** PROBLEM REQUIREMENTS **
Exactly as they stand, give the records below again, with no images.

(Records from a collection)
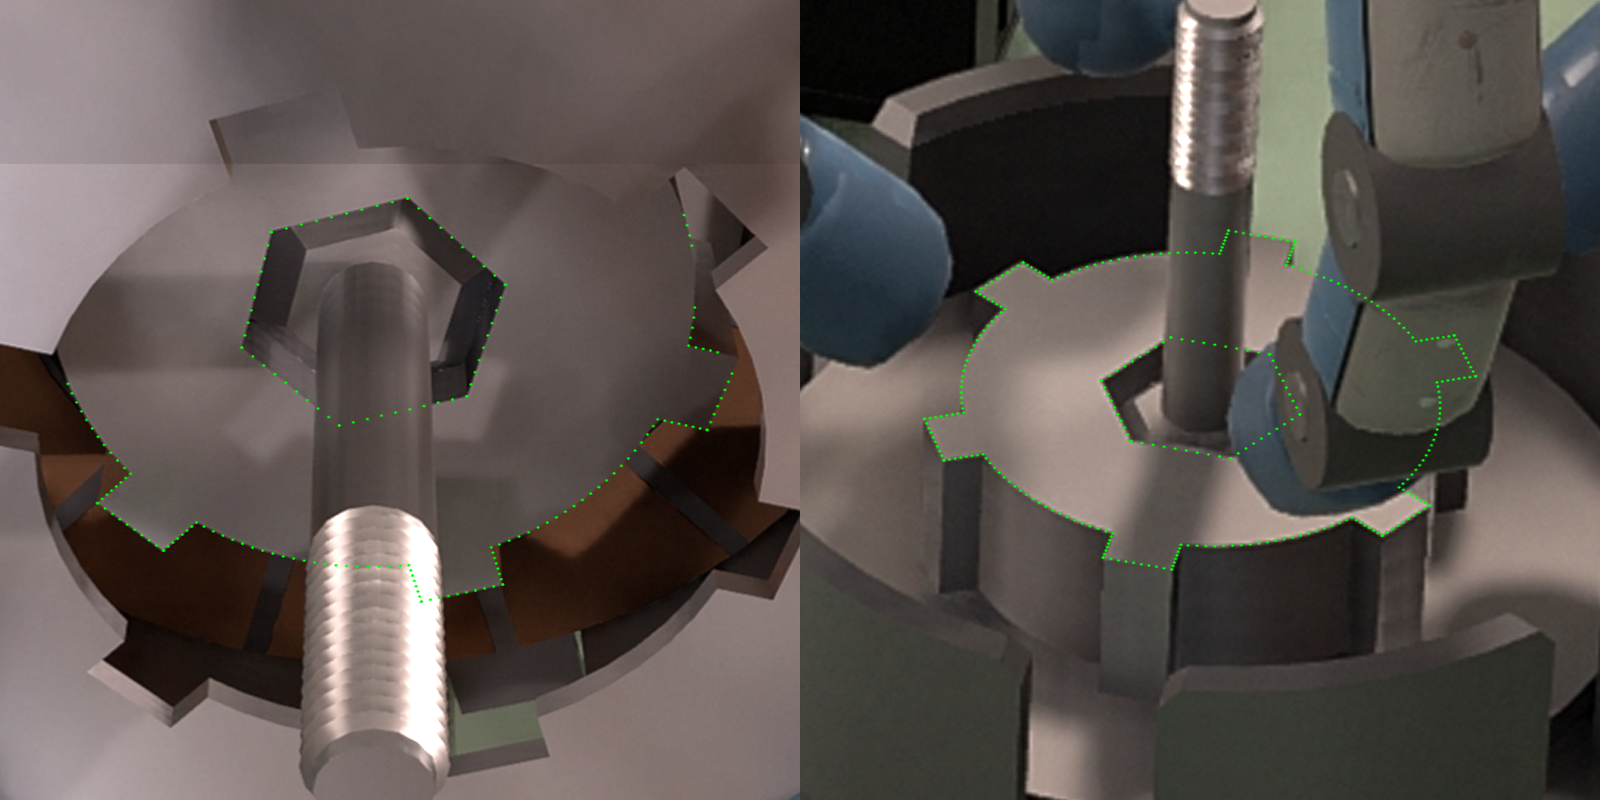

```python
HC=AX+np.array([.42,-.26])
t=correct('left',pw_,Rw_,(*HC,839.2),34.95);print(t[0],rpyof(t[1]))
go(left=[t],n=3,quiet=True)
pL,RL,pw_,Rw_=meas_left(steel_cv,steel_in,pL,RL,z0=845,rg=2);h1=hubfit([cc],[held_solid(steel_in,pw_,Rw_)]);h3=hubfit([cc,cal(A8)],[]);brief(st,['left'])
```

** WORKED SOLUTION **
```python
HC=AX+np.array([.42,-.26])
t=correct('left',pw_,Rw_,(*HC,839.2),34.95);print(t[0],rpyof(t[1]))
go(left=[t],n=3,quiet=True)
pL,RL,pw_,Rw_=meas_left(steel_cv,steel_in,pL,RL,z0=845,rg=2);h1=hubfit([cc],[held_solid(steel_in,pw_,Rw_)]);h3=hubfit([cc,cal(A8)],[]);brief(st,['left'])
```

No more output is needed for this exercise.